ちなみに、現在書店に出ている「風の旅人」第28号 FINE EXISTENCEのチラシのコピー、

「全ての存在は、その時ならではの繊細な関係の産物であり、世界は、固有の関係で生じる無数の存在が微妙に影響し合いながら成り立つ。全ての関係は変化していく定めにあり、それに応じて世界も多彩も極めていくが、変化全体のプロセスは、常に同じことが繰り返されている。」

 27号のWANDERING LIFEのチラシコピー、

「生命の営みは、劣っていた状態から少しずつ発展してきたのではなく、特定の人間が絶対に正しいと主張する原理に導かれた筈もなく、刻々と変化していく状況のなかで様々な試行錯誤を繰り返しながら、様々な関係に基づく様々な存在の可能性を得て、整えられたのだろう。」

 26号のLIFE ITSELFのチラシコピー、

「この世の営みは、どれ一つ単独で存在できるものはなく、常に他の何ものかと交互に影響を受け合いながら、その局面だからこそ成り立つ奇跡的なバランスのなかで、「死」と背中合わせの「生」そのものとして完成している。」

 24号のROUND LIFEのチラシコピー、

「死があるからこそ生は輝き、生があるからこそ死が厳粛になる。喜びと悲しみもまた、お互いに深め合う関係として表裏一体である。この世の一切のものは、単独で存在するための合理的な原理を持たず。様々な原因と条件が寄り集まった繊細なる総体として成立している。」 

 23号のOWN LIFEのチラシコピー、

「この世に生を授かったものは、時と状況に応じた関係を結んでいく。生きることはすなわち、関係を積み重ねることである。一つの関係は、偶然と必然が微妙に合わさったもので、同じものはない。だから関係を積み重ねた「生」も、それ自身で唯一となる。」

 

 などを通して、私は、自分なりの言葉で「現成公案」のようなことを論じ続けている。「風の旅人」を作るに当たって、まさしく「現成公案」のような考えが底辺に流れている。しかし、この時代に、「現成公案」などという言葉を使ってもしかたがない。

 こうした「論」は、けっきょく「論」にすぎず、私たちが実際に生きている現実世界のなかで、なかなか感じとれない感覚でもある。

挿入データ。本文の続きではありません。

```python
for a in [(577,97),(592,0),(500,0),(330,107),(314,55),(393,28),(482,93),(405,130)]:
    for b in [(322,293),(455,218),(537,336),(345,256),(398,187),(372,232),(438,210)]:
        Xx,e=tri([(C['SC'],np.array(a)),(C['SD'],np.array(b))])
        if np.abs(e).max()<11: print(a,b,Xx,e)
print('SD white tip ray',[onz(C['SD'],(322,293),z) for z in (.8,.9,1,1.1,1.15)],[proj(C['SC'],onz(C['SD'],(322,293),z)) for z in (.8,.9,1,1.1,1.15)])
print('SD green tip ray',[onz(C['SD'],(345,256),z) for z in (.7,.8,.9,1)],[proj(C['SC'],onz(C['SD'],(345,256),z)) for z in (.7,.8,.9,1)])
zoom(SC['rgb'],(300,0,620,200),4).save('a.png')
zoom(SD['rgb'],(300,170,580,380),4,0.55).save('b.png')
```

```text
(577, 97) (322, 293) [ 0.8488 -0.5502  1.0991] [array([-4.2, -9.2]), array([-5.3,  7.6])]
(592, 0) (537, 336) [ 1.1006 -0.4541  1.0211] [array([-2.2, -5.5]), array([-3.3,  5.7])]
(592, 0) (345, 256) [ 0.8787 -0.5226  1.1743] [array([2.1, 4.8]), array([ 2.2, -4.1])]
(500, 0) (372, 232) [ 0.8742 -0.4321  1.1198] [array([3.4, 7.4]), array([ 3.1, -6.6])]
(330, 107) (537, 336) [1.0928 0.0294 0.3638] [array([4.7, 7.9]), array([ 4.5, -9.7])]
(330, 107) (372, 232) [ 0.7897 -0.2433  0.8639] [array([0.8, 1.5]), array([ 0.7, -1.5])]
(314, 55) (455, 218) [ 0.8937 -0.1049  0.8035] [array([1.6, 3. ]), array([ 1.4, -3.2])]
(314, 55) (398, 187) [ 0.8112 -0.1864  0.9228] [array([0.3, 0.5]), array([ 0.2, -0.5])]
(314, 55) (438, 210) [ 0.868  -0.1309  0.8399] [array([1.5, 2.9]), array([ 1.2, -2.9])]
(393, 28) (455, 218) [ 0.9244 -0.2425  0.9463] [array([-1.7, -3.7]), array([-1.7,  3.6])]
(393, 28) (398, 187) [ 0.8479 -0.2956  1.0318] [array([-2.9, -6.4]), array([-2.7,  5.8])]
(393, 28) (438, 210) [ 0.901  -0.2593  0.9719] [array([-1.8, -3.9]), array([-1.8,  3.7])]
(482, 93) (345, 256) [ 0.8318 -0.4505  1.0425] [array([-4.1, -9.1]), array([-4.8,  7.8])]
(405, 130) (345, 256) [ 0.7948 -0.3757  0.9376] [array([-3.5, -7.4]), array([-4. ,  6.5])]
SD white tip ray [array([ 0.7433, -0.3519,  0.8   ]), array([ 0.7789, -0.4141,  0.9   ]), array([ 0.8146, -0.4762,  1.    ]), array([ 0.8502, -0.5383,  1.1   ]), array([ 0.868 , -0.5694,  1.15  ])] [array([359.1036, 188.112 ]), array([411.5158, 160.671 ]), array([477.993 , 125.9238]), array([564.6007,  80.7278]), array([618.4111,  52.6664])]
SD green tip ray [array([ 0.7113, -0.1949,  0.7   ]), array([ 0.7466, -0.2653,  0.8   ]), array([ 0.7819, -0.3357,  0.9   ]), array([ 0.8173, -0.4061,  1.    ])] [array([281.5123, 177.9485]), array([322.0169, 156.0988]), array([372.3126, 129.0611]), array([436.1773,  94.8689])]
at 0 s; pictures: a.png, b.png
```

 だから「論」だけではだめで、具体的な跳躍が必要になる。その跳躍が、今の私にとっては、「風の旅人」なのだろうと思う。

 「論」を頭で理解するのではなく、言葉と写真を眺め渡すことで、俳句のように、短歌のように生じる風景のなかから、「現成公案」のような感覚を伝えたいのだが、簡単にはいかない。でもまあ、しかたないと思っている。